In the aftermath of this event and the chaos caused by greed and incompetence, it is important to remind humanity of what it might have forgotten. Ancient philosophy following Empedocles, Plato, and Aristotle freed from mythology the theory of the four world elements—earth, water, air, and fire; each had its own natural place. The Stoic philosopher Seneca (ca. 3 BC–65 AD) offered insight into ancient theories of cosmology. He maintained that nature, the principle of vital energy “governing the world,” organized the world like a human body in which water, air, earth, and fire circulated as if through veins, without ever mixing, always retaining their original properties. Water is the most powerful element. If fire means the end of the world, then water is the beginning of the world (Natural Questions 3.13–15). All things exist and survive only if we take care to protect them, the philosopher adds, and the world is a symphony in which dissonances are resolved (Natural Question 3.27, 7.27). We need to be certain not to disturb the beautiful and fragile balance of the elements. Indeed, “cosmos,” in ancient Greek, means both beauty and harmony as well as world.

Thus the poet and philosopher Ovid (43 BC–17/18 AD), who inspired Seneca, describes the emergence of the world from the chaos in which everything is indistinct:

Before there was earth or sea or the sky that covers everything, Nature appeared the same throughout the whole world, what we call chaos: a raw confused mass, nothing but inert matter, badly combined discordant atoms of things, confused together. … Though there was land and sea and air, it was unstable land, unswimmable water, Air needing light. Nothing retained its shape, one thing obstructed another, because together cold fought with heat, moist with dry, soft with hard, and weight with weightless things.

This conflict was ended by a god, or a greater order of nature, since he split off the earth from the sky, the sea from the land, and divided the transparent heavens from the dense air. When he had disentangled the elements, and freed them from the obscure mass, he fixed them in separate spaces in harmonious peace. . . .

. . . And so that no region might lack its own animate beings, the stars and the forms of gods occupied the floor of heaven, the sea gave a home to the shining fish, Earth took the wild animals, and the light air flying things.

As yet there was no animal capable of higher thought that could be ruler of all the rest.

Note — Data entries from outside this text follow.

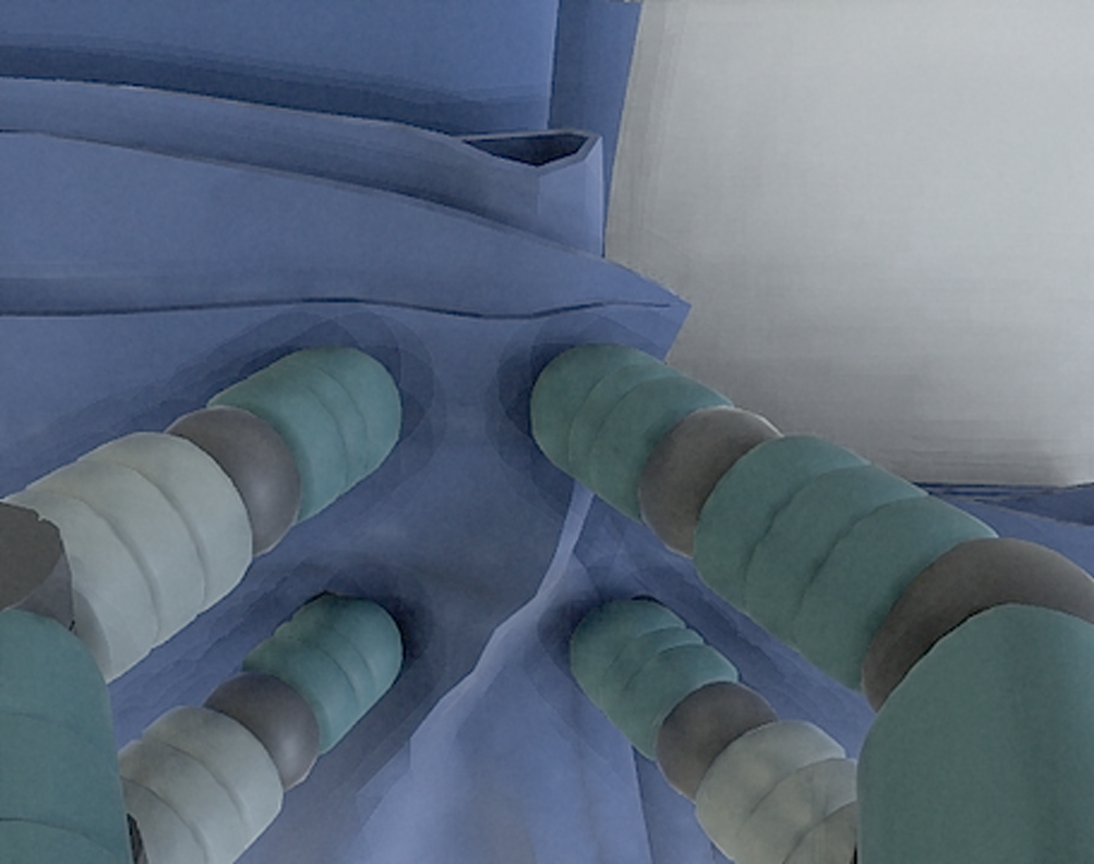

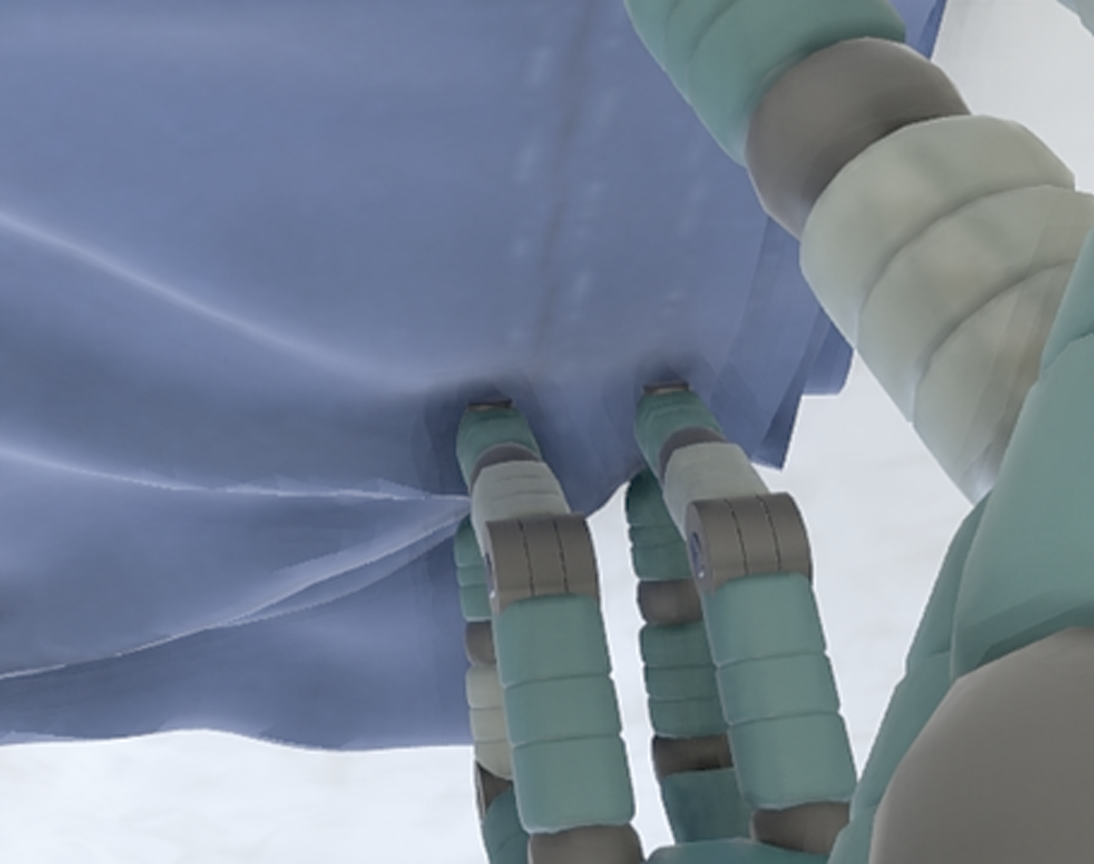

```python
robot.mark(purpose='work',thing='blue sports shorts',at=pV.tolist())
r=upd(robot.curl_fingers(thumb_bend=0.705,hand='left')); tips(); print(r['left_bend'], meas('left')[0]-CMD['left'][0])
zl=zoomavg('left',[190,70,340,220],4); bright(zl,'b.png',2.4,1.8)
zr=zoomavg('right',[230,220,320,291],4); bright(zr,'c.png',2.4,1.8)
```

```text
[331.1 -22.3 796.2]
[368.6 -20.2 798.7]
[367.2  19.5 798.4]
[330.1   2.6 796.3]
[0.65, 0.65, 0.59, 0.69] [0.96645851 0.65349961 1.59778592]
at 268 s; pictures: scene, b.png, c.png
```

Then humankind was born. Either the creator god, source of better world, seeded it from the divine, or the newborn earth just drawn from the highest heavens still contained fragments related to the skies, his parent.

(2004, 3–4)

This is how chaos is pacified and organized rationally. This conception of a world as a work of differentiation can be found in the Bible as well as in certain important Egyptian and Indian myths. Thus any technology has to take into account the wise and vital distinction of the four elements if it does not want to destroy nature and the human race. Universal explosions such as that described by Ovid and by the grand narratives of human history always feature the mixing fire and water, on the one hand, and air and earth, on the other. Any violation of the boundaries separating the elements, any excessive mixing of discrete elements, will take its toll on humankind. To mix the elements is to risk producing something that is both shapeless and indistinct and also something that...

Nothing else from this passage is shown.